Commit 90a3dcb
doc: Strengthen and adjust
The `copy-royal` algorithm maintains the patterns and "shape" of
text sufficiently to keep diffs the same (in the vast majority of
cases). It is used in `internal-tools` to help prepare test cases
with what is important and relevant to a regression test of diff
behavior, rather than the exact original repository content in a
tree that has been found to trigger a bug. It avoids needless
verbatim reproduction, while preserving aspects that are useful and
necessary for testing. It keeps the focus on patterns, preventing
irrelevant details of code in a tree that triggered a bug from
being confused with the logic of gitoxide itself, and makes it less
likely to be touched inadvertently in efforts to fix bugs or
improve style (which, in test data, would cause subtle breakage).
Although these benefits are substantial and we intend to continue
using copy-royal in the preparation of test cases as needed if or
when regressions arise, some of the guidance and rationale we had
given for its use was inaccurate or misleading. Most importantly,
copy-royal cannot be used in practice to redact sensitive
information: if you have a repository whose contents should not be
made public, then it is not safe to share the output of copy-royal
run on that repository either.
Copy-royal is implemented (roughly speaking) by mapping alphabetic
characters down to ten letters. This removes some information, at
least in principle: that is, if it were given totally random
letters as input, then it would be impossible to reverse it to get
those letters back. Even on input that is much more structured and
predictable, such as real-world input, it obfuscates it, making it
look garbled and nonsensical. However, even when one intuitively
feels that it has destroyed information, it is possible to reverse
it in many cases, and possibly even in all practical cases.
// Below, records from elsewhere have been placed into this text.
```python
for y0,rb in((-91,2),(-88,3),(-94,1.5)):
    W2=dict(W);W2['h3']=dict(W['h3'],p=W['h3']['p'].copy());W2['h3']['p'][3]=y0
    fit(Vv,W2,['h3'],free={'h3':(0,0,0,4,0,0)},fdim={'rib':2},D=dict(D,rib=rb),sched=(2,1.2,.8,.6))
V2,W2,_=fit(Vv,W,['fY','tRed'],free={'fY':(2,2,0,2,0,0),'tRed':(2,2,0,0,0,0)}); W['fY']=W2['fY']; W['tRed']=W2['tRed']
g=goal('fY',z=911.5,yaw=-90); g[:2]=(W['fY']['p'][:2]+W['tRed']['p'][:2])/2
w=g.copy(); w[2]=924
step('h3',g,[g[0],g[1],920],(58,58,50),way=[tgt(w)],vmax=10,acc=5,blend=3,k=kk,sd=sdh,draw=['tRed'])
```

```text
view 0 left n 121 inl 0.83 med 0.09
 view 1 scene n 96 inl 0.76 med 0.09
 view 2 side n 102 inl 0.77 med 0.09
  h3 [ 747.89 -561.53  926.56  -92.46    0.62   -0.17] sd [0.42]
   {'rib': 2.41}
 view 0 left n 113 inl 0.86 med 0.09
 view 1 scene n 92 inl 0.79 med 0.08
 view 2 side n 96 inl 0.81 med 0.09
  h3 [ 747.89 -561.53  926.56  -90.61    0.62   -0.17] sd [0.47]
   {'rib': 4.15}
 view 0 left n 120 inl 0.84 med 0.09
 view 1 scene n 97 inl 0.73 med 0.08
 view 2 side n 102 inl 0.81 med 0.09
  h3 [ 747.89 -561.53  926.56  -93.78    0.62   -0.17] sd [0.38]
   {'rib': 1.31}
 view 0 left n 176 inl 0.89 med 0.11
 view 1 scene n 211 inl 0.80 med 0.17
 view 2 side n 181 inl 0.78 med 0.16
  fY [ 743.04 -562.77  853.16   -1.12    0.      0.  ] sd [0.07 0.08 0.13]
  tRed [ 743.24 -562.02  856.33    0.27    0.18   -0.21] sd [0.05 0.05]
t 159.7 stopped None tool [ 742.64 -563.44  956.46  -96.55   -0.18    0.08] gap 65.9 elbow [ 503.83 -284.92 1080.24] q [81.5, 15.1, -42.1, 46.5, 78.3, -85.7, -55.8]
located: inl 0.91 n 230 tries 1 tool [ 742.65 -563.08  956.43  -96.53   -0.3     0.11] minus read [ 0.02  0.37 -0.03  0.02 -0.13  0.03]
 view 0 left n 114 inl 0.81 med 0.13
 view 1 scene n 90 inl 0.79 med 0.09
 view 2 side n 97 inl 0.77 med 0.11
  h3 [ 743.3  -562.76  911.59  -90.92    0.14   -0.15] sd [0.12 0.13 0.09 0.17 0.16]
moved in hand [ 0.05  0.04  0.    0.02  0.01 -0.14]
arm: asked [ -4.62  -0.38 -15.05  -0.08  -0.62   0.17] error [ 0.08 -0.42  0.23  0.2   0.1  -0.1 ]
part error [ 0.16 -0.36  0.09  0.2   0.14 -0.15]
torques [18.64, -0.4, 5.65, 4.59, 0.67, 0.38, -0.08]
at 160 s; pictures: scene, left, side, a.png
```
The reason is that, in real world source code and natural language,
some sequences of letters are overwhelmingly more likely to occur
than others, both in general and (especially) contextually given
what surrounding text is present. The information that is removed
by mapping into ten letters could often be reconstructed by:
1. Building a grammar of possible inputs, which can be done in a
simple manner by translating the copy-royal output one wishes to
reverse into a regular expression in which every symbol in the
copy-royal output becomes a character class of characters that
map to it. In effect, for every output of the copy-royal
algorithm, there is a regex that matches the possible inputs.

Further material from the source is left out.